I’m not someone who came to ecology as a kid or always dreamt of being a professor. I happened upon research as a result of summer research grants that I received as an undergraduate. Thanks to these awards, I helped design experiments, analyze data, presented at student conferences, and published my first paper. I fell in love with the intellectual puzzles and developed a passion for nature. This love of research led me to spend the last 12 years as a PhD student, as a postdoctoral fellow, and finally as an assistant professorship. Over these years, I’ve lived in three countries and six cities. In every place, I met amazing friends, colleagues, and mentors; I even met my husband in grad school.
Which is to say that my adult life is interwoven with my academic career. That’s probably why the decision to leave my job as an assistant professor at the University of North Carolina feels like a personal loss. Getting a faculty position is the holy grail for a lot of people, and certainly was for me. But there are also well-known downsides to being on the tenure track, and the academy struggles with inequities related to race, gender, class, and health. I learnt that suffering is an accepted (and even expected) part of academia: faculty jobs are rare and highly desired, and if you get one, you are expected to put up with this suffering, otherwise you look ungrateful, unreasonable. That’s why academics tell war stories- about how we moved every year for ten years, how we lived in a state we hated before finding our dream job, about how we were a postdoc for ten years, or how we lived apart from out partner for five years. And – of course – the take home is that in the long run it will be worth it.
Or at least that’s the message, and what I believed for a long time. I thought that after I got a tenure-track job, I could settle down and make long term plans, that the rejections and reviews wouldn’t eat away at me quite so much, that I could work out better work/life balance. But after 3 years of being a professor, I realized that I’m suffering more, not less: I feel burnt out, unfulfilled, and doing less and less of what I got me into research. Like many, I also faced a seemingly unsolvable two-body problem. And as much as I enjoy everyone’s stories of how someone they know lived apart from their partner for multiple years, I see that as a cautionary (and depressing) tale. The cavalier ‘just give it another year’ (subtext: and then it will be worth it) is just not enough anymore.

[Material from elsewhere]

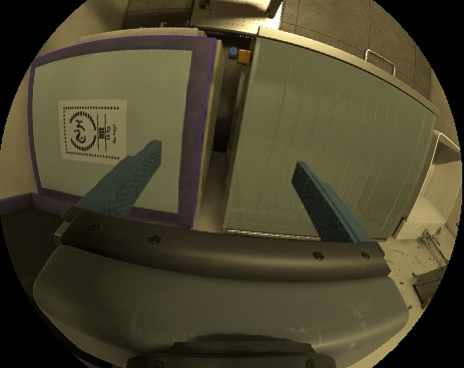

Pandemic and university shutdowns gave me some time to reflect. The border was closing with my husband on the other side of it, and none of this seemed worthwhile. At one point a spousal hire for my husband had been on the table (which I was incredibly grateful for!), but the terms constantly changed, and nothing was set in stone. Maybe it would depend on job offers (mine or his or both?), then suddenly it was about money I brought in (until I got a big grant, I was told this was unlikely to be of interest to the department or dean). Maybe if I got tenure? At one point the department chair announced new hires at a faculty meeting and my husband’s name was listed. This was news to us. There had been no formal offer, only vague conversations. Upon inquiring if there was new information we should know about, it turned out the chair had included him to help foster “community spirit”. It seemed we were going nowhere.

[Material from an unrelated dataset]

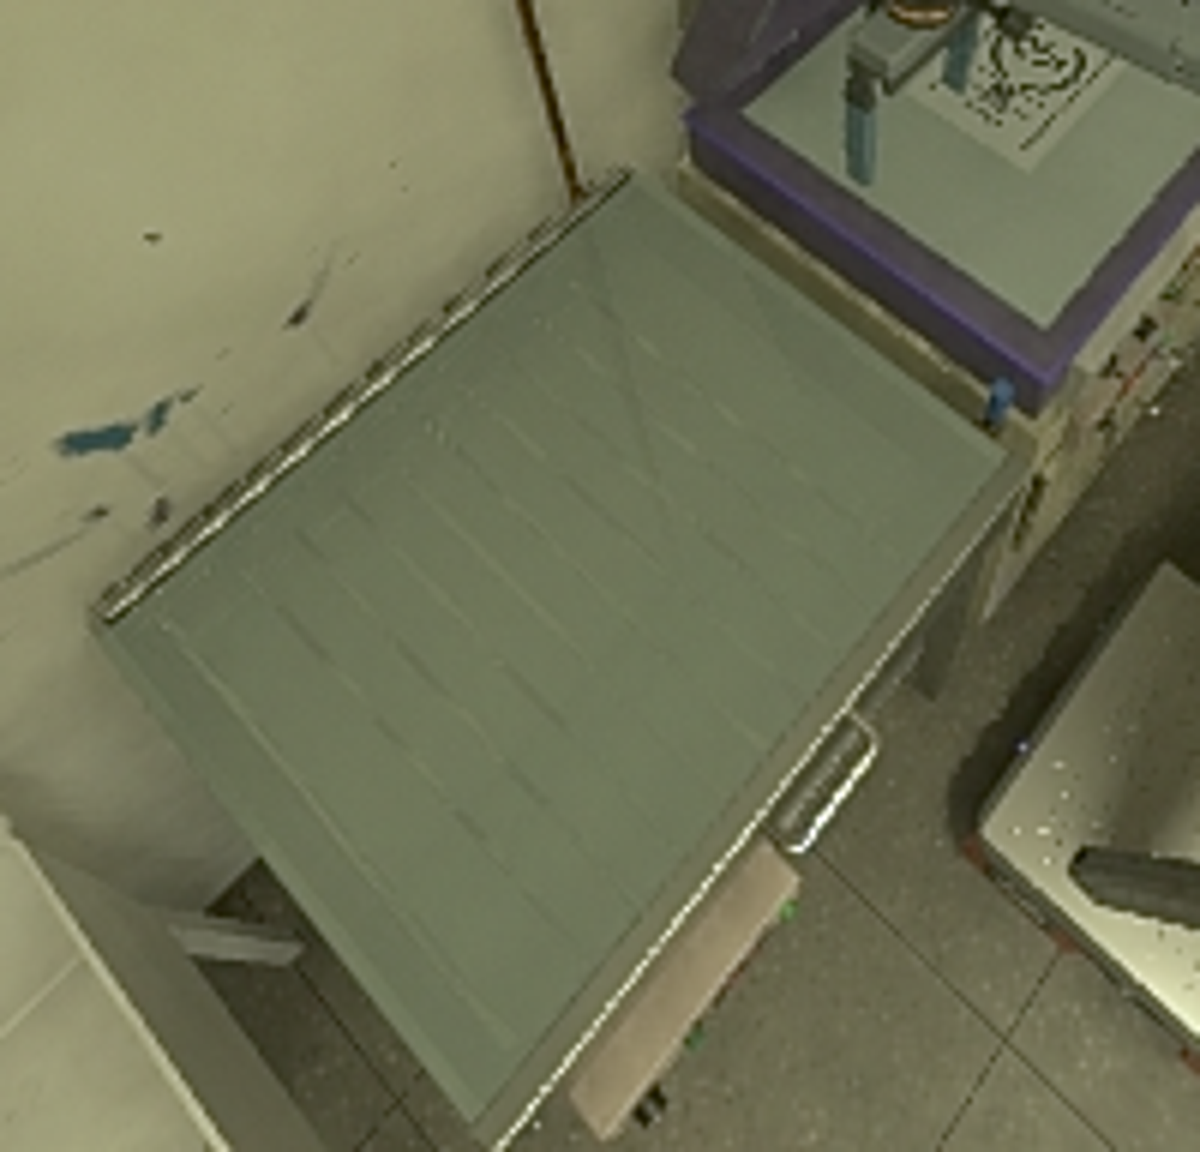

I might have limped along for a while, but of course this wasn’t the only problem. And even if a job did open up at UNC for my partner, we realized that it was unlikely to be enough to make me stay. The stress of starting a lab, living alone, the uncertainty of the future, and the increasing feeling of being unsupported lead to worsening depression, migraines, and insomnia. But the straw/camel event for me was that the department chair, despite what I am told is a positive report from my reappointment committee, decided that I wasn’t an important part of the department. None of this should have been a surprise to me based on our earlier interactions, and my reappointment did go through despite his critiques of my CV. But it was just too much, too poorly dealt with, on top of everything else.
To be clear, it’s 100% my decision to go. Someone else might have a stronger constitution, different needs, a different family situation, and made out just fine. I’m probably not as well suited to academia as some. And though I love research, I realized that the cost-benefit relationship has been shifting for years, to the point where what I wanted (less stress, settling down, time to really think about research) wasn’t attainable. And sure, I could look for another faculty position, but the post-Covid market is bleak, and nothing guarantees the two-body problem is solved or anything is different anywhere else. So I resigned. In the short meeting (<10 minutes) where I conveyed this info, the department chair didn’t even bother to ask me why. That hurt (and also pissed me off a little). But I think I will be okay. I could have kept fighting for to be in academia, hoping that ‘things will work out in the long run’, or I could make the changes I needed and be happy now. So that’s what I did.